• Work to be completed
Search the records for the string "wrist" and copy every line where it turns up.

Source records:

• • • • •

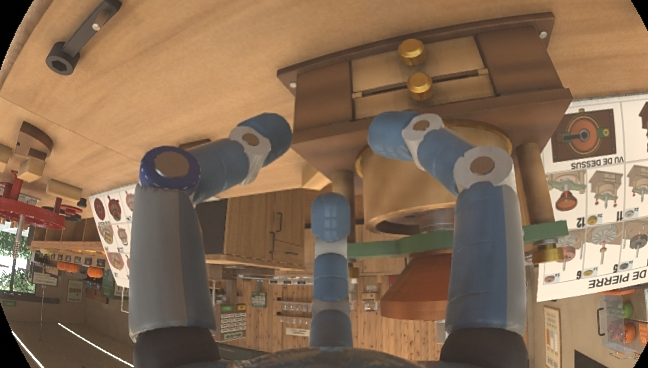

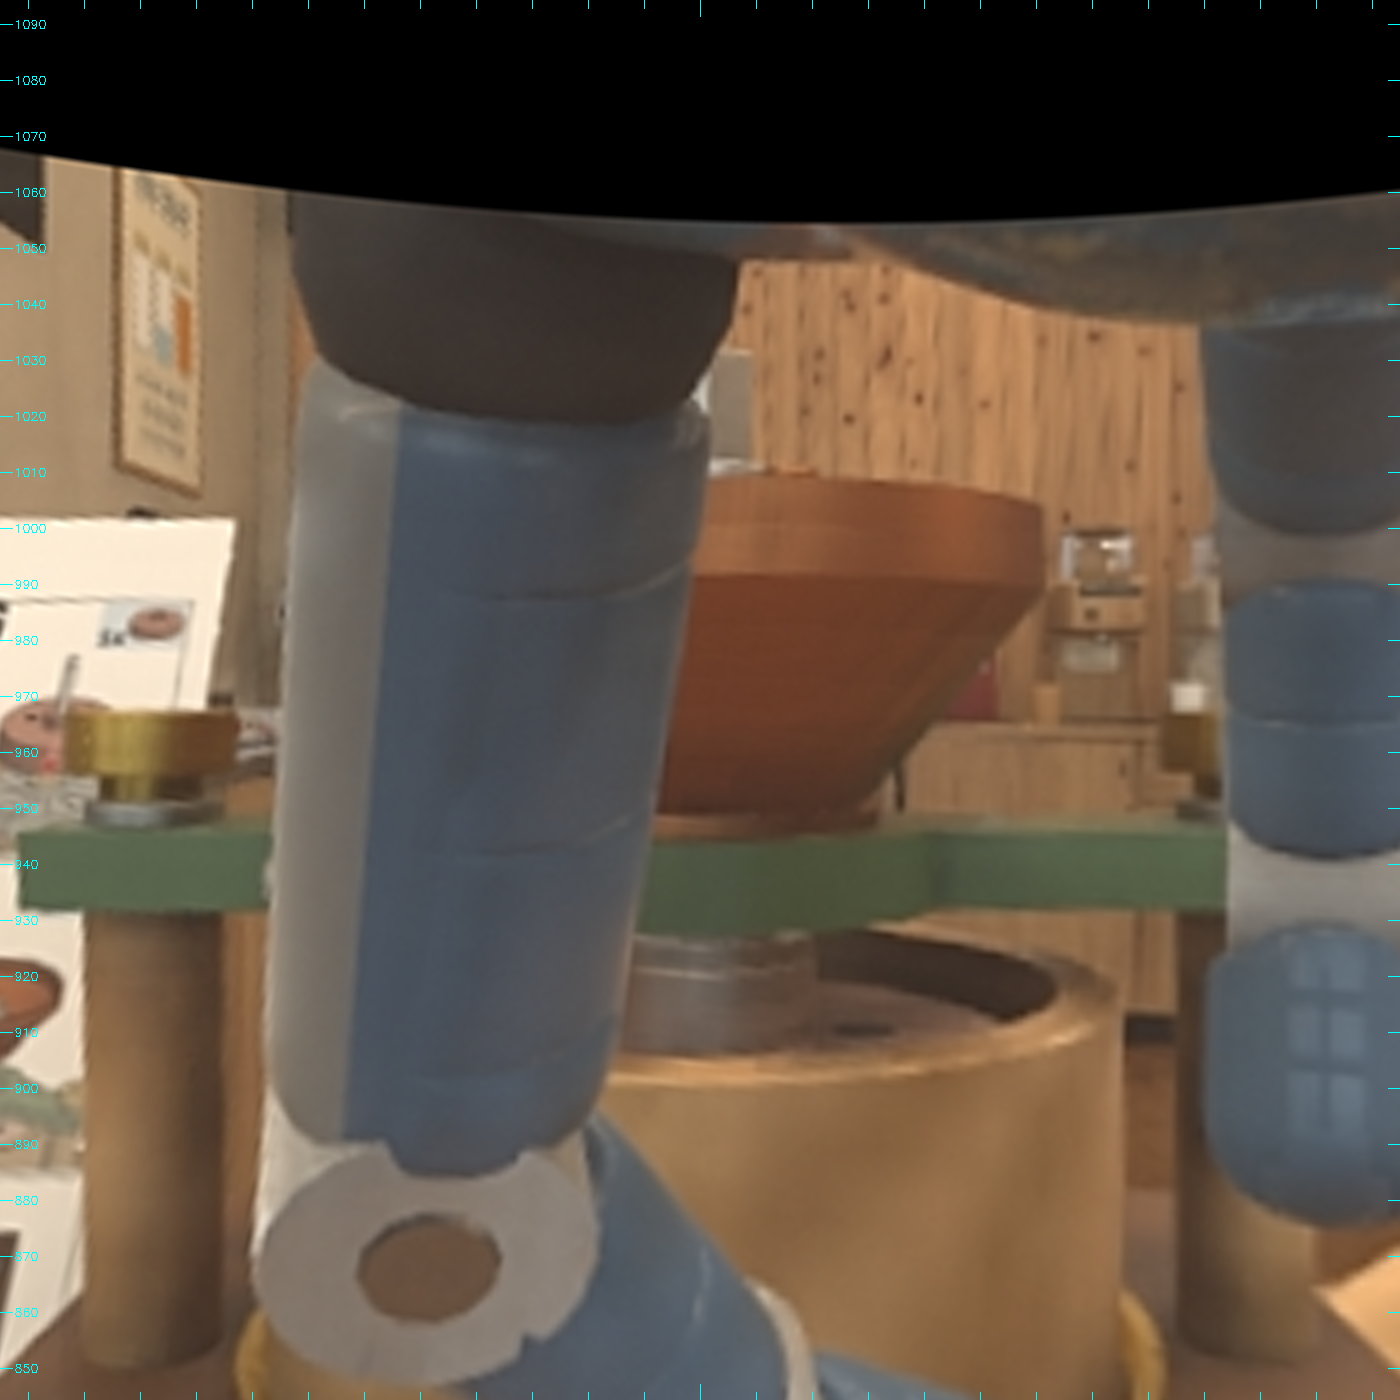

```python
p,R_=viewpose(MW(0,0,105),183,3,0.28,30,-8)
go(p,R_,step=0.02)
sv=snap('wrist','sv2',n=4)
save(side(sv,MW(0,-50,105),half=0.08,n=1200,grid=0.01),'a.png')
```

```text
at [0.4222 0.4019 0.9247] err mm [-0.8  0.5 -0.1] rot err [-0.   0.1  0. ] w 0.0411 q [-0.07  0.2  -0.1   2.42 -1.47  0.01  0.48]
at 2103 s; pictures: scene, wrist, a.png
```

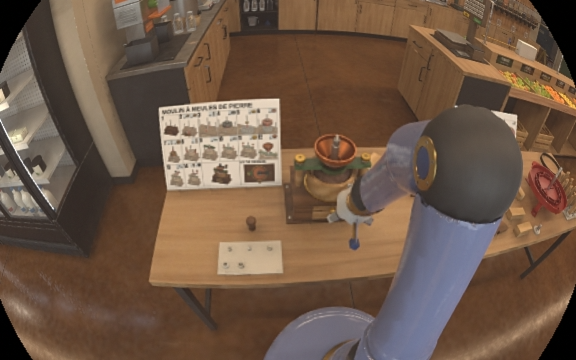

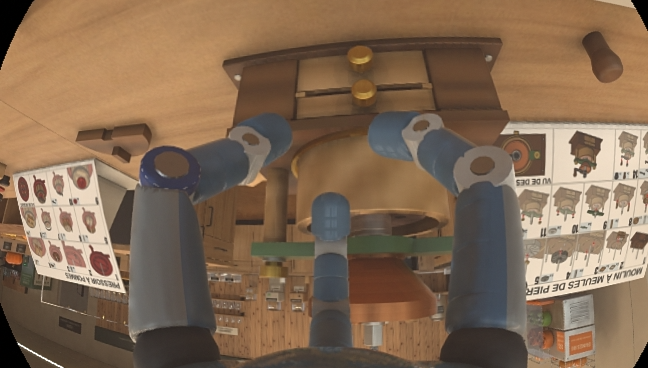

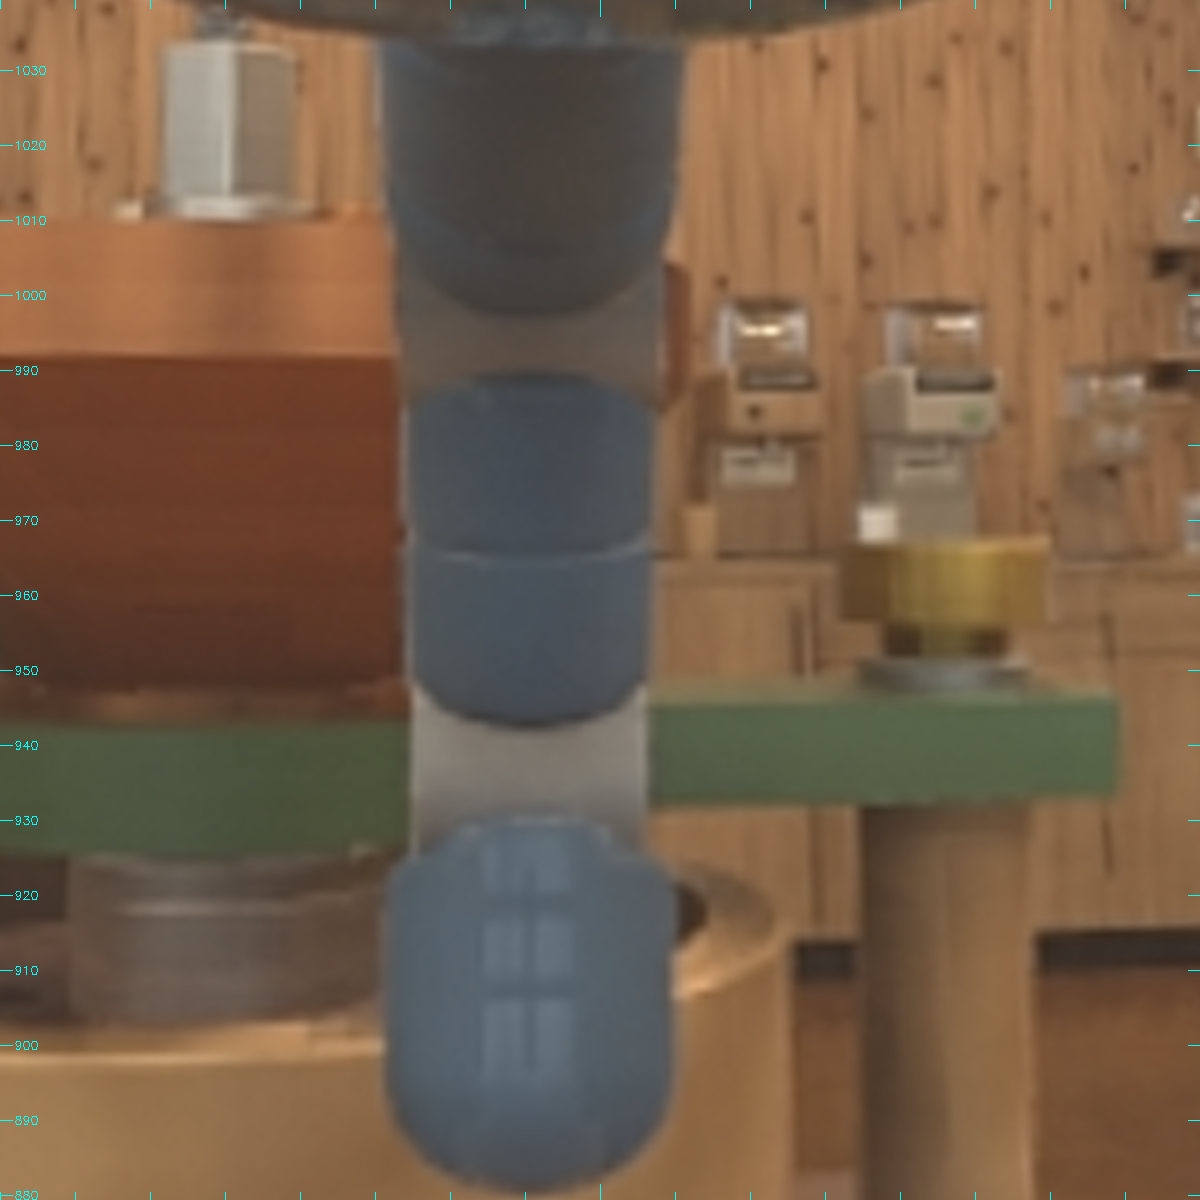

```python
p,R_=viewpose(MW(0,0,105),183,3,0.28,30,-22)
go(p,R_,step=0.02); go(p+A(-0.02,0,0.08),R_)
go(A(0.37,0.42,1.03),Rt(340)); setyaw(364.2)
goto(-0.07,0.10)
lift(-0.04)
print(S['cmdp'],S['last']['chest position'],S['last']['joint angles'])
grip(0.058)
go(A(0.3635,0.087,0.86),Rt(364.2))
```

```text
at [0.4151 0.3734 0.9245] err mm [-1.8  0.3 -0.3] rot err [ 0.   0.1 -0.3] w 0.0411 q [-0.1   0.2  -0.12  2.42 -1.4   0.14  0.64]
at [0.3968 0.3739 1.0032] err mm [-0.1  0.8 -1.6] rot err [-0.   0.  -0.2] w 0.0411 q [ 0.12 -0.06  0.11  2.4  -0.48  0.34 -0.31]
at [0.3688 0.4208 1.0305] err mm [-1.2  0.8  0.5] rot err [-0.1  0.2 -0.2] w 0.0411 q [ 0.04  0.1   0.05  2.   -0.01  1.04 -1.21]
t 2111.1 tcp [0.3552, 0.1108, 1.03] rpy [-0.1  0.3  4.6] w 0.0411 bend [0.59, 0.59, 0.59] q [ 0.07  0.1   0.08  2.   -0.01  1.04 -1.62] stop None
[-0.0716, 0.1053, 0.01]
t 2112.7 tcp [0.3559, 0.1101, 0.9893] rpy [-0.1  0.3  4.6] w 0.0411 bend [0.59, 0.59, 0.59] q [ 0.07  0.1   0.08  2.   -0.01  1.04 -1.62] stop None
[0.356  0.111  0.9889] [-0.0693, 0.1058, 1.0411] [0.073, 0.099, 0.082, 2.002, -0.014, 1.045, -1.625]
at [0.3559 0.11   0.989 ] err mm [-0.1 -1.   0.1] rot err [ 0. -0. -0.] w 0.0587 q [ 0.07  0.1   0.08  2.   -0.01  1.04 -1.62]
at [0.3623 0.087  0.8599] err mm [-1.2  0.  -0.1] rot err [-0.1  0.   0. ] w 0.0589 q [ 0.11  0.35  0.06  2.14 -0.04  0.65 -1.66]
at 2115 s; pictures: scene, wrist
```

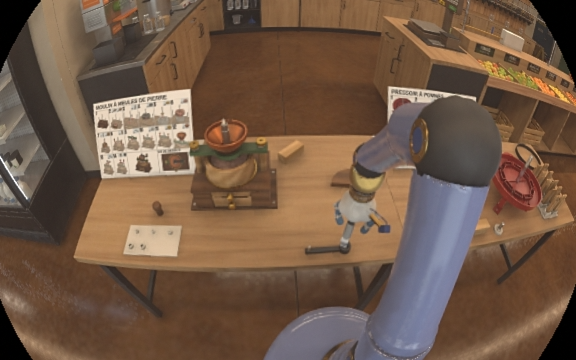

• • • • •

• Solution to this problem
sv=snap('wrist','sv2',n=4)
at 2103 s; pictures: scene, wrist, a.png
at 2115 s; pictures: scene, wrist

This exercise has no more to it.